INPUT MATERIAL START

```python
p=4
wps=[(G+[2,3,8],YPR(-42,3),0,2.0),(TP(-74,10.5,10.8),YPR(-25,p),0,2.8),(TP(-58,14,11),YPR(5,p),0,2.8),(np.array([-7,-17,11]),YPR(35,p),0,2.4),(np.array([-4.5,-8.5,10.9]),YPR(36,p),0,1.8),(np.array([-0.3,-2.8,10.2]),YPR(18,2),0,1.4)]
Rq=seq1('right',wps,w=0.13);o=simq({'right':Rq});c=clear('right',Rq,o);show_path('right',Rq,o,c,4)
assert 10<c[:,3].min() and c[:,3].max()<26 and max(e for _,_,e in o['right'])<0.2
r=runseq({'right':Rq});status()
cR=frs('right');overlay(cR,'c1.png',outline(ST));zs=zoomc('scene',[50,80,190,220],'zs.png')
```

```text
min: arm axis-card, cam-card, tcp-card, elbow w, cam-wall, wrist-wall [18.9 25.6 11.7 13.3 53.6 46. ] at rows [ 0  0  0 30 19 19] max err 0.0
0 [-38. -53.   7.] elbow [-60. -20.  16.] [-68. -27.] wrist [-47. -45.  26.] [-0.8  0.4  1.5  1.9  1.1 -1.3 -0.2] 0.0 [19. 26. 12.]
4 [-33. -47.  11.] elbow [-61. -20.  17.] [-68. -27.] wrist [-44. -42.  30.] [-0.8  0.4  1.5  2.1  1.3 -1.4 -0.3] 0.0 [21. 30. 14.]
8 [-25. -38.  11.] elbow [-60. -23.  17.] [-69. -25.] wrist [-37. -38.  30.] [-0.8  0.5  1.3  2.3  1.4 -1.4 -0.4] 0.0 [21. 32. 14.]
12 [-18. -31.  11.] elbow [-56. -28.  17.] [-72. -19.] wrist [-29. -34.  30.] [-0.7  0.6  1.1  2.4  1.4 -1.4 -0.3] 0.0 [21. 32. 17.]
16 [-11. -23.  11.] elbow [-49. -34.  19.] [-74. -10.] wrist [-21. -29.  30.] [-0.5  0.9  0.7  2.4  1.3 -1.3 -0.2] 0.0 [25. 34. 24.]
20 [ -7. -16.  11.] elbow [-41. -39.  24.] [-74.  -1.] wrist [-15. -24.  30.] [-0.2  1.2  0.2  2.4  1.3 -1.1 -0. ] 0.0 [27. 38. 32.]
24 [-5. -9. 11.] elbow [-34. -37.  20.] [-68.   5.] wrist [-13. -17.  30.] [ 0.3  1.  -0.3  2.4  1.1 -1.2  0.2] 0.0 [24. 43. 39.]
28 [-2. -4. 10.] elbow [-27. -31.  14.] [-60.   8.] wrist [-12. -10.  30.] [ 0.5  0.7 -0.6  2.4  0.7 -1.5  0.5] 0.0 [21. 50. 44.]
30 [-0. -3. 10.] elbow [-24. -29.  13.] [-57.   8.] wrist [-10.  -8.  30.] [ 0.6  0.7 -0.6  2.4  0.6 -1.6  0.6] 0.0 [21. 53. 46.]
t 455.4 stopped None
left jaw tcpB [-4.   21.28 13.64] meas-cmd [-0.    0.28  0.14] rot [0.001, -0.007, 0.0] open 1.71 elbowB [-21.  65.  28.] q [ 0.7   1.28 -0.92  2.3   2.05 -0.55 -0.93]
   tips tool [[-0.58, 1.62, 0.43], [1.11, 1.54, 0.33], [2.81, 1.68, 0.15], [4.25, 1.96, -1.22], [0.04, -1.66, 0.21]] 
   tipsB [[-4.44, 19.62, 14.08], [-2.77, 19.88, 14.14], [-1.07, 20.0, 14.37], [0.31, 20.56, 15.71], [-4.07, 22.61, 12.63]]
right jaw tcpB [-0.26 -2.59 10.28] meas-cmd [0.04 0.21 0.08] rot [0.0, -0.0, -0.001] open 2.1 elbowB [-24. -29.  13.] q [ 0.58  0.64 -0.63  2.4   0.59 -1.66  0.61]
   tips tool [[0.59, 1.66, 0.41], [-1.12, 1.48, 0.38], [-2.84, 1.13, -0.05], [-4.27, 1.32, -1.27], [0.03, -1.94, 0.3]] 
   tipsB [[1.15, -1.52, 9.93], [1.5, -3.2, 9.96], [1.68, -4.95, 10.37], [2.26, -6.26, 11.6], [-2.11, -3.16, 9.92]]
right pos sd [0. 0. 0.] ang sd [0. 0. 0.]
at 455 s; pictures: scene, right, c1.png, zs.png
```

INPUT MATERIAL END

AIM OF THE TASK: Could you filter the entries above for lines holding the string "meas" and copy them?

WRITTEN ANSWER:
left jaw tcpB [-4.   21.28 13.64] meas-cmd [-0.    0.28  0.14] rot [0.001, -0.007, 0.0] open 1.71 elbowB [-21.  65.  28.] q [ 0.7   1.28 -0.92  2.3   2.05 -0.55 -0.93]
right jaw tcpB [-0.26 -2.59 10.28] meas-cmd [0.04 0.21 0.08] rot [0.0, -0.0, -0.001] open 2.1 elbowB [-24. -29.  13.] q [ 0.58  0.64 -0.63  2.4   0.59 -1.66  0.61]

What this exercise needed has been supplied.